None of these men hated me and I hated none. We talked and interacted about life. So what: I go to church and you don’t, I love clouds, you love rainbows, I have kids and you don’t. We both experience discrimination. I lost my job at age 49 and according to businesses I am too old to be productive and intelligent. I’ve been labeled and discriminated against. Even more, I worked in a mall and met many, many gays and lesbians and one transgender who worked in my store. I sat in the food court chatting with gays frequently and we didn’t hate. What’s killing us is the media that plays LGBT’s out to be victims of believers and believers as aggressive haters – and yet, in my 31 years in the church I find these false narratives. Spirituality is God’s gift to everyone and the Father knows we need His connection. No hate there.

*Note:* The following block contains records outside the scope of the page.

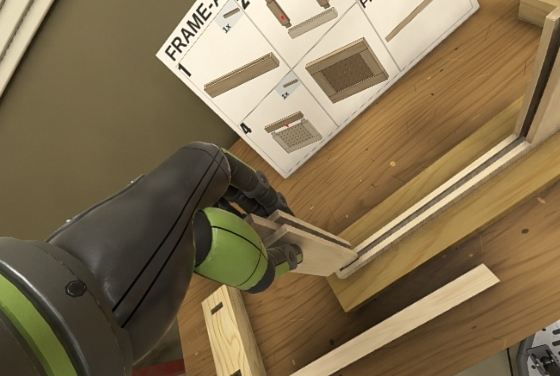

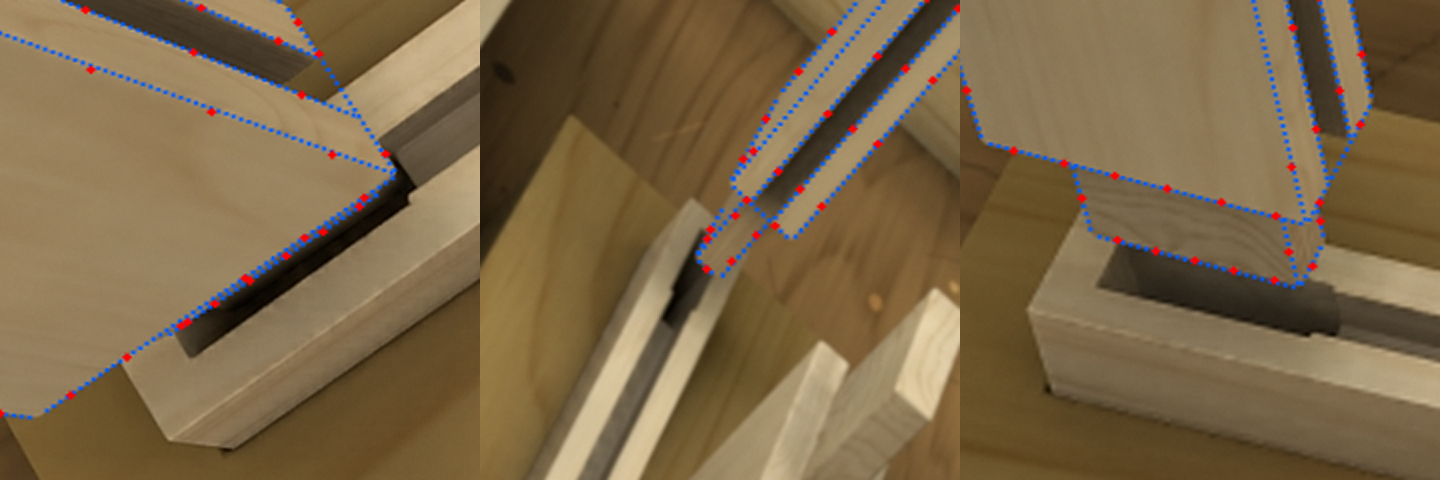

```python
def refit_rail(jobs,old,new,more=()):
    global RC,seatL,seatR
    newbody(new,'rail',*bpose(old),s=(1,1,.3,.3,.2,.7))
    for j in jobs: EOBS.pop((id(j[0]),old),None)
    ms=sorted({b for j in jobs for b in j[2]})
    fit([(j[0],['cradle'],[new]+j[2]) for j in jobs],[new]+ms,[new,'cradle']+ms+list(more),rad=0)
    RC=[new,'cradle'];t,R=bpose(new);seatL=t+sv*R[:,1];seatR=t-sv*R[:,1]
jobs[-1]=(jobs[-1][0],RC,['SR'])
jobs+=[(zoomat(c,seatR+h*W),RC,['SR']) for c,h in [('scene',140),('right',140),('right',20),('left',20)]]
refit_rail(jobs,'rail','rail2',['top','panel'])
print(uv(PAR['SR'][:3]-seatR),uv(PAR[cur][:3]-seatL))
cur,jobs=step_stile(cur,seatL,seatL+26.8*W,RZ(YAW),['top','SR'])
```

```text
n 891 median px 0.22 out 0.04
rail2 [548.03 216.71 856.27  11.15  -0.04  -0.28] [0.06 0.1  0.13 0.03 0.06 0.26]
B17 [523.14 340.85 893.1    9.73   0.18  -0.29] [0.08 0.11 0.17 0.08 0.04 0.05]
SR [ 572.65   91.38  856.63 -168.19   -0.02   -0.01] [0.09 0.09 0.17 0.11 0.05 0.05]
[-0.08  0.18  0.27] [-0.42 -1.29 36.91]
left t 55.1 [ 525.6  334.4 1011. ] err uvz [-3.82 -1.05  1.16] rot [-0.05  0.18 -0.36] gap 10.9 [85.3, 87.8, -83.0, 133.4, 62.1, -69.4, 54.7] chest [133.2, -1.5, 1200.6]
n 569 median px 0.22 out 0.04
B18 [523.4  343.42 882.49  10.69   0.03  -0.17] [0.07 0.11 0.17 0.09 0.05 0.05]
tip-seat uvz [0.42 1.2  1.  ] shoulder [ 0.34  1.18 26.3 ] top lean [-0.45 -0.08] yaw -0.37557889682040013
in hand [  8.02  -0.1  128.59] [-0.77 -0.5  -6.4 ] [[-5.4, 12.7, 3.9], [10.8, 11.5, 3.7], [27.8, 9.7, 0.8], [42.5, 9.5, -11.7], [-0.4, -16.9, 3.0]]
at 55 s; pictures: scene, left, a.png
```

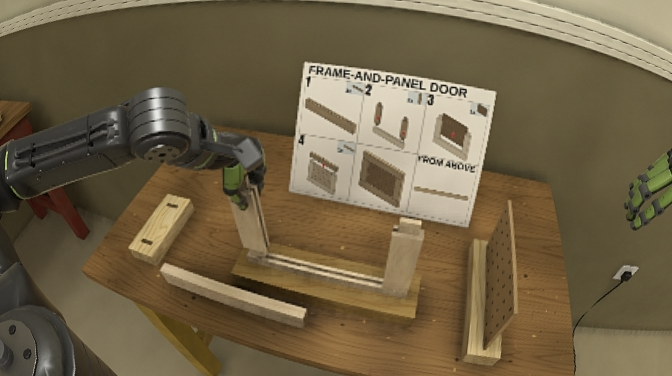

Christians don’t hate the LGBT population but either your victimization by the media as suffering mercilessly at my hands and the same media defining my faith akin to old fashioned bigotry – will soon destroy us. Or we can demand Big media to treat us both with respect and dignity. As long as Bruce Springsteen is allowed to portray our American culture as hateful based upon one law about where we take a crap, we can at least stand together against the media rage, rub our tired eyes and take a walk across the campus of humanity together away from these false narratives. I’d be lying if I said you aren’t loved.